Untrue. The basics were extremely simple. It was all the added on razzle dazzle that makes them look complicated. But the essence was selling shit as if it were gold.
The latter. We all know it now, and most of us are honest enough to admit it. Unlike righties ever would.
Pays to note that the tarditional Wall St party was the Rethgs, and they have now returned to that role, now getting TWICE as much money as Dems (see post). So, hard to find any good news for the right wing in any of this.
Well Sen Ensign, when you brought Fannie/Freddie into the mix, you just destroyed any good will you might have accrued in the short term
Ensign, let’s not rush into anything here
Ensign: “Do you think GS influenced the ratings agencies?”
GS: “No Sir”
Ensign: “Thank You for that, I Think it’s important for that to be on the record”

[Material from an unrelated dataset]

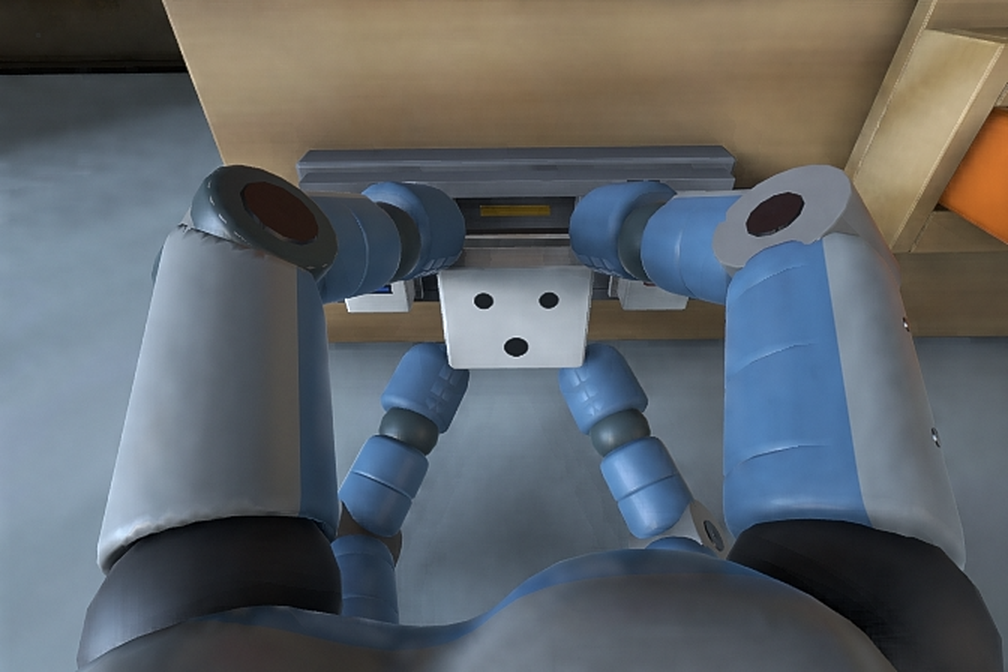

Self-identification with the predator seems an indication of anti-social psychosis to me, but I’m no expert. Wonder if this is another manifestation of the same tendencies which drive the eternally military set?
Gee, 63% of our GDP, and allegedly a good portion of our legislative branch, are controlled by sociopaths. Gives one pause…
Agreed, I’m not caring for the smugness and cockiness of Birnbaum and Swenson…it’s like they’re laughing under their breath the whole time….frat boy style.
The other two seem more personable im, Sparks is definitely good at hedging and stalling, looking concerned at times/ reflective.. but saying nothing and eating up time while doing it… FabSquared seems a bit too over the top smooth to me….but you’re right to note those are both trying to kiss butt here, it’s so apparent.
More the latter, I should think. The “money” we’re talking about is based on so much so much deceit and craziness that it’s hard to think of it as real. I wonder if anyone has done a study of how much of the last decade’s economic growth has been due to these nonsensical deals. The conclusions are likely to be disturbing.
GS already screwed up its future business on its own.
The Dems are only acknowledging that bitter fact of life.
and Ensign knows all about ethical behavior
Paulson was a somebody. GOldman wouldn’t have let him cherrypick the dreck for the CDO so he could bet against it.
I don’t know if it was awkward, per se, or a deliberate effort on the part of an experienced prosecutor to encourage a slip acknowledging this is not a legitimate investment.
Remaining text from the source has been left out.